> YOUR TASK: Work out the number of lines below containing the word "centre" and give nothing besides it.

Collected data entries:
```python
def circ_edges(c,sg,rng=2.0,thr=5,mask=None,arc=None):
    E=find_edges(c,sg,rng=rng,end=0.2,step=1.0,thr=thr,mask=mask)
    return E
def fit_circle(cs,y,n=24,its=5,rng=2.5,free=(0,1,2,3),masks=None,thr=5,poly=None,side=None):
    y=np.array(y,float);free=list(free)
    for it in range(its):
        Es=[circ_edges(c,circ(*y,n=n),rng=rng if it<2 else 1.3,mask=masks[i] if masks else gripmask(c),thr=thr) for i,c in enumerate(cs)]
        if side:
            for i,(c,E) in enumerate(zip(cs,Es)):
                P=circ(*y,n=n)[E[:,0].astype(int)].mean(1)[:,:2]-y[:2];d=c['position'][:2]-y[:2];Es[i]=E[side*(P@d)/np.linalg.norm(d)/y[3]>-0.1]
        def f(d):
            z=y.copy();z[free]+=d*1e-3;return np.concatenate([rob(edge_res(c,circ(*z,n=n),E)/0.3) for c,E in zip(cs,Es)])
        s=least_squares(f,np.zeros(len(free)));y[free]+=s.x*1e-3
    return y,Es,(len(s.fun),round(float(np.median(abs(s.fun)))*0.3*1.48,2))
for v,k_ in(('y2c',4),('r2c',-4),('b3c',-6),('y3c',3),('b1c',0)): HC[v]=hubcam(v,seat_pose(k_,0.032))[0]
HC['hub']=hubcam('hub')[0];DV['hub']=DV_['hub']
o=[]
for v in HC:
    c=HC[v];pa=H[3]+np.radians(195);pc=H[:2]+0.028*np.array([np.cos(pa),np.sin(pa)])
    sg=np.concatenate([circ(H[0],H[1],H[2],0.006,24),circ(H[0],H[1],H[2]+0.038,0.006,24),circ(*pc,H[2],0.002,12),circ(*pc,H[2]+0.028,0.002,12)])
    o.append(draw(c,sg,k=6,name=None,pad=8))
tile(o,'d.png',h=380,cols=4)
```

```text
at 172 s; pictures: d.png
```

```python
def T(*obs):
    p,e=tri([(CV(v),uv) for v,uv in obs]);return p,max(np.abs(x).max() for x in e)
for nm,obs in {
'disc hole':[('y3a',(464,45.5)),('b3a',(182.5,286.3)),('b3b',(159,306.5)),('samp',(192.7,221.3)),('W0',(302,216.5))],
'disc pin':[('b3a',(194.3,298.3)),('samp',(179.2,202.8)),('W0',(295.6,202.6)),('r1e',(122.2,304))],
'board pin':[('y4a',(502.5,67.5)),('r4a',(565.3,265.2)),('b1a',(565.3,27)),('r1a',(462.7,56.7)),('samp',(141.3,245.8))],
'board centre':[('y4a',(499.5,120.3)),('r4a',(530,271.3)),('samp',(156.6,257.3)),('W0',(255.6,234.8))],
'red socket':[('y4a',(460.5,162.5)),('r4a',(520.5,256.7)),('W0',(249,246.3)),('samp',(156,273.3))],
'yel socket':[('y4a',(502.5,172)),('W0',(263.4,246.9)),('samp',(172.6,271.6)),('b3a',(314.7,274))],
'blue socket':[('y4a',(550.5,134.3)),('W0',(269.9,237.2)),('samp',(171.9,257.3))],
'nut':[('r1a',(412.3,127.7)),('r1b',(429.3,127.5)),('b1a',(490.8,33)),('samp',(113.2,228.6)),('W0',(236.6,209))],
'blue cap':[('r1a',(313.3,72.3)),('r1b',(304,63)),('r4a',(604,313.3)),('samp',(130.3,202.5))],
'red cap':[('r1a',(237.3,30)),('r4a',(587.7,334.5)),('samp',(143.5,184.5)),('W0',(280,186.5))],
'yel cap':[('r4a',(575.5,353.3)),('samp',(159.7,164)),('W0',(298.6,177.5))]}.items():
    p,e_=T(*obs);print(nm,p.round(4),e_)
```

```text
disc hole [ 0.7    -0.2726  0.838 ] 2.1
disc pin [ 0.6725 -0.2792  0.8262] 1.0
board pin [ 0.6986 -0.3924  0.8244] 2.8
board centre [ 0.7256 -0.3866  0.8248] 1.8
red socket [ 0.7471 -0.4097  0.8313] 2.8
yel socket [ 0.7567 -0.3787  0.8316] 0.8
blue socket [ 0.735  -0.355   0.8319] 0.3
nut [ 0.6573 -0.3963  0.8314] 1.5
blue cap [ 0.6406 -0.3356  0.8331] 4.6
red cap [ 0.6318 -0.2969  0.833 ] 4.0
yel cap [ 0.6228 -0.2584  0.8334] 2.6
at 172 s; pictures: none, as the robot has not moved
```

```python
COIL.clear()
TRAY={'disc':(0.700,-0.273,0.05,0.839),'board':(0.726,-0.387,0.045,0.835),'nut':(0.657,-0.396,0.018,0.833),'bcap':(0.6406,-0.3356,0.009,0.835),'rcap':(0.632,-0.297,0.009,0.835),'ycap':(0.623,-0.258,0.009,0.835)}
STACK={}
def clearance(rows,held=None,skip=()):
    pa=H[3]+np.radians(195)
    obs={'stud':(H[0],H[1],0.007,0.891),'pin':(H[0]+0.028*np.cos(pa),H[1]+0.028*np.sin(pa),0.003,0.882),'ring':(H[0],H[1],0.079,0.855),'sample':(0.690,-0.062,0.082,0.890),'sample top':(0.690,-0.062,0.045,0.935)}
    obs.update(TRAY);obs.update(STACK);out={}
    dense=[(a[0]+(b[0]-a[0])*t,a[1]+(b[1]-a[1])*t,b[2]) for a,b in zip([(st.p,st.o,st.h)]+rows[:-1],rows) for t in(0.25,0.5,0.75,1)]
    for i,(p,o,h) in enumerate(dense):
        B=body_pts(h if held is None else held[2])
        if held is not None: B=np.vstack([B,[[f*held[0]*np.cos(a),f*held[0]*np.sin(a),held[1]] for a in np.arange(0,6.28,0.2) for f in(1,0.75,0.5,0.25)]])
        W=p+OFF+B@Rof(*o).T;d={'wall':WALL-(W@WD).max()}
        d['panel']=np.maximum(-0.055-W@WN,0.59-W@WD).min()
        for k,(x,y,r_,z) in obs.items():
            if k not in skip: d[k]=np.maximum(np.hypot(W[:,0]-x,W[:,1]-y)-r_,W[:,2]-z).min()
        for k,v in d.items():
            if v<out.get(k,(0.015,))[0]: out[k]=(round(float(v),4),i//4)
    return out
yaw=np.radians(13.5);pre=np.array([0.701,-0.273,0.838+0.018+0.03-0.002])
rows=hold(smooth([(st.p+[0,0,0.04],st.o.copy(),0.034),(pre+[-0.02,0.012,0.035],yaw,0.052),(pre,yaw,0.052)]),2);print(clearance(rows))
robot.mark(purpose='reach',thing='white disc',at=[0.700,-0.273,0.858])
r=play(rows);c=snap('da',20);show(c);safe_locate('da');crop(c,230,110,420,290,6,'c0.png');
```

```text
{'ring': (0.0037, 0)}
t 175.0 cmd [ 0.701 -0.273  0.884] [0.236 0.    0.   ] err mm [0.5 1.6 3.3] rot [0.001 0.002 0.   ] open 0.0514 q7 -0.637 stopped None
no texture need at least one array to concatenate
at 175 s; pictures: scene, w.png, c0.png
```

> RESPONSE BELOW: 2